Quizás no seamos nadie. Pero desde ese anonimato, precisamente, se trata de volver a interrogar estas ruinas, de sacudir la aporía en la que se nos va una vida que no sea mera supervivencia. En esas condiciones, ¿qué podría significar hoy lo político en su sentido radical sino esa posibilidad de construcción de una salida al sin-salida en el que el capitalismo nos ha encerrado? Y puesto que somos suicidados por la sociedad, ¿no deberíamos más que nunca erigir la promesa de otra vida?
Notas:
(1) Artaud, Antonin (2007): Van Gogh, el suicidado por la sociedad, Argonauta, Buenos Aires.
(2) Artaud, Antonin: En plena noche o el bluff surrealista en http://www.katarsis-webzine.blogspot.com.

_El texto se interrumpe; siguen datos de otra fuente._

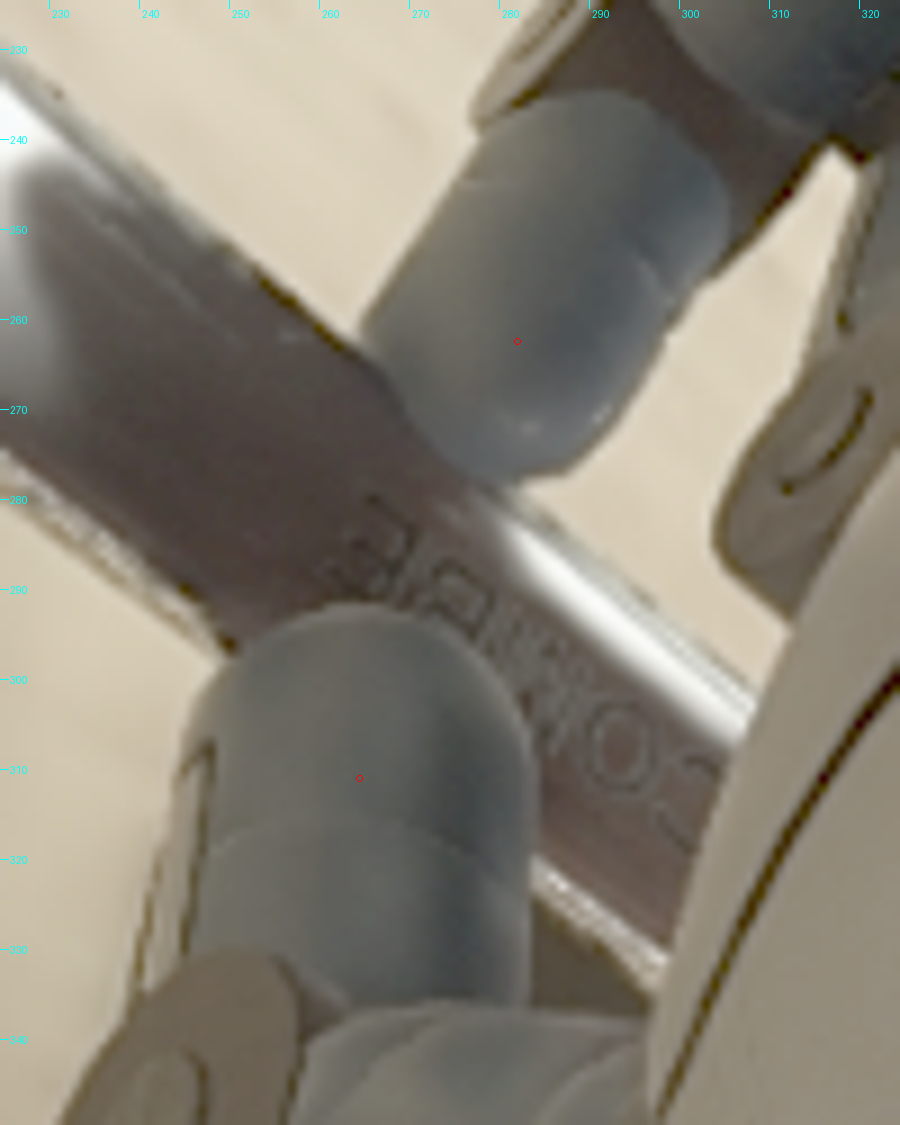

(3) El suicidio no forma parte del debate público. Es una noticia fugaz que se pierde tan rápido como la vida de la que habla. Es un asunto político de primer orden: incluso si fuera una opción legítima, ¿qué determinantes de nuestra formación social inciden en esta decisión y, especialmente, qué relación se plantea entre las crisis sistémicas y la tasa de suicidio? Alegar que el número de suicidios apenas se incrementó en los últimos cinco años de los que se tienen registro (http://www.forumlibertas.com/frontend/forumlibertas/noticia.php?id_noticia=22015&;id_seccion=8) no cambia las cosas. Eso sólo podría ser tranquilizador si cada día, solamente en España, no se quitaran la vida 10 personas, según las últimas estimaciones del INE del 2009. 3.429 víctimas al año no pueden consolar a nadie. Que Grecia e Irlanda hayan incrementado las tasas de suicidio en período de crisis (hasta alcanzar un 17% y un 13%, respectivamente, por cada 100.000 habitantes), aunque lejos aun de Lituania, Letonia o Hungría, es síntoma suficiente de este drama desaparecido de los medios masivos de comunicación. ¿Deberíamos consolarnos con que los miles de suicidados no se multipliquen?
(4) Maillard, Chantal (2006): Husos, Pretextos, Valencia.